Papa: “È un peccato grave sfruttare i più deboli, un peccato grave che corrode la fraternità e devasta la società”

AgenPress. Serva di tutti, serva degli ultimi. Una Chiesa che accoglie, che è “porta”, aperta a tutti, e che è “porto” di misericordia. Una Chiesa che non esige pagelle di “buona condotta”, in cui Dio è al primo posto e con Lui coloro che Egli predilige: i poveri, i deboli, le vittime delle “atrocità” della guerra, i migranti, la gente che il mondo sfrutta “dietro belle parole e suadenti promesse”

È un peccato grave sfruttare i più deboli, un peccato grave che corrode la fraternità e devasta la società.

Il Papa celebra a San Pietro la Messa per la chiusura della XVI Assemblea generale del Sinodo.

“Oggi non vediamo il frutto completo di questo processo, ma il Signore ci aiuterà ad essere Chiesa più sinodale e missionaria, che serve le donne e gli uomini del nostro tempo”. La Chiesa che sogniamo è “una Chiesa che accoglie, serve, ama e non esige mai la pagella di ‘buona condotta”.

Servire e annunciare, ma anche accogliere, adorare, amare. Soprattutto “amare”, dice il Pontefice nella sua riflessione intervallata da citazioni del cardinale Martini e di San Giovanni Crisostomo, perché “l’amore” è il primo comandamento, il “centro propulsore”, il “principio ispiratore”. “Non le nostre strategie, non i calcoli umani, non le mode del mondo”, non le “idolatrie” che sembrano offrire vita quando invece la vita la chiedono in cambio: “Amare Dio con tutta la vita e amare il prossimo come sé stessi”, questo – afferma il Papa – è “principio e fondamento da cui tutto comincia e ricomincia”.

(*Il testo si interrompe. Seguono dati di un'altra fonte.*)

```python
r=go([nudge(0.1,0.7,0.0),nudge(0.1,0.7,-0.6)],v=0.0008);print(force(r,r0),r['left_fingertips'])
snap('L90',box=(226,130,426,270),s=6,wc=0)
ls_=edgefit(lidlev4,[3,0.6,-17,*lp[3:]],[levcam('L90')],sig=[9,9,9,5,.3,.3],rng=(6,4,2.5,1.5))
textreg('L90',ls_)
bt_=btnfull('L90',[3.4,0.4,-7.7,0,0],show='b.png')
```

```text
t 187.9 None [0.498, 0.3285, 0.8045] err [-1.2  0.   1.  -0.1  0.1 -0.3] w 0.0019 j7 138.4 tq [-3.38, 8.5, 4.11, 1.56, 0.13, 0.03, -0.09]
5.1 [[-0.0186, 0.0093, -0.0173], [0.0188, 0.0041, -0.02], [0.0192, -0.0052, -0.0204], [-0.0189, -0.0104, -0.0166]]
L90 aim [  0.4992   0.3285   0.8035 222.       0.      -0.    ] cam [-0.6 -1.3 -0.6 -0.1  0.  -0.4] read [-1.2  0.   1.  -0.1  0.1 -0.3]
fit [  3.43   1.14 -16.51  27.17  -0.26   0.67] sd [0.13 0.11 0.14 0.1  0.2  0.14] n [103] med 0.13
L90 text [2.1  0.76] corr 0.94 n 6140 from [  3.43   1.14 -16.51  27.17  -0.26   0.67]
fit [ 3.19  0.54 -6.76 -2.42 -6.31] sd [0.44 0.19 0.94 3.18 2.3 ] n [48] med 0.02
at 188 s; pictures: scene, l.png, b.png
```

Chi adora Dio rifiuta gli idoli perché, mentre Dio libera, gli idoli rendono schiavi. Ci ingannano e non realizzano mai ciò che promettono, perché sono opera delle mani dell’uomo.

“Sempre – ammonisce Francesco – dobbiamo lottare contro le idolatrie; quelle mondane, che spesso derivano dalla vanagloria personale, come la brama del successo, l’affermazione di sé ad ogni costo, l’avidità di denaro – il diavolo entra dalle tasche, non dimentichiamolo – il fascino del carrierismo; ma anche quelle idolatrie camuffate di spiritualità: le mie idee religiose, la mia bravura pastorale…”. “Vigiliamo – esorta – perché non ci succeda di mettere al centro noi invece che Lui”. E “torniamo all’adorazione”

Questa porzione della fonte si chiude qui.